Weiter zu erwähnen wären auch noch weniger psychische (ja, Herr Autor!!) und physische Erkrankungen bei den Tierhaltern, Kinder lernen Verantwortung und den Respekt vor anderen Lebewesen (sogar vor anderen Menschen) eher, wenn Tiere im Haus leben, ältere Menschen sind weniger allein mit einem Tier.

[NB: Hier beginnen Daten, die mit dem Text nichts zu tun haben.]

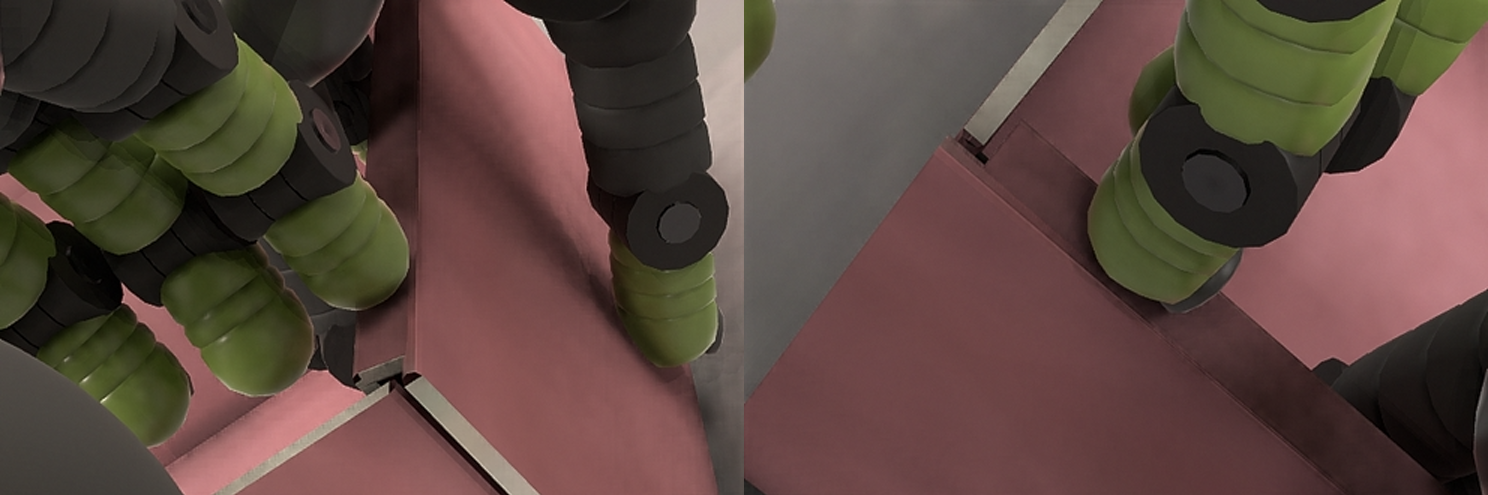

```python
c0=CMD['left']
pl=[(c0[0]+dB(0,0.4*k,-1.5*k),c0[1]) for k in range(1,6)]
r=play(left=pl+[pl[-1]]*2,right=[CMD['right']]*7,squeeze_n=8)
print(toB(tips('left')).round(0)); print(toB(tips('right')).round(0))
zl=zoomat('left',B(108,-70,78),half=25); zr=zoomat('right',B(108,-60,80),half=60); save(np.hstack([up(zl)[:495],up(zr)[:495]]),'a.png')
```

22.05.2010, 19:45 UhrAnonymer Benutzer: Schwacher Artikel
Aus seiner Einstellung zu Tieren macht der Autor keinen Hehl. Gleichwohl ist die selbst für einen Tierfeind außergewöhnlich gehässige, indirekte behauptung, Tierfreunde seien doch alle nur psychisch krank, im Webportal eines großen Magazins sehr deplatziert. Werter Autor, es sind nicht Tiere, welche jeden Tag morden, stehlen, lügen, vergewaltigen, Kriege entfachen, Artgenossen aus niederen beweggründen vernichten, die Umwelt ruinieren und so fort. Kommen Sie herunter vom ihrem hohen Roß, schauen Sie z.b. nach Hiroshima, Nagasaki und Dresden. Fragen Sie sich noch immer, warum viele Menschen die Gesellschaft von Vierbeinern vorziehen? Falls ja, dann haben Sie ein größeres Problem als angenommen.
06.05.2010, 16:19 UhrAnonymer Benutzer: Thalheim
Mein Hund bekommt das was er zum leben braucht,auch Mediz. behandlung. Auch ich zahle für mein Tier alles,ich liebe es eben.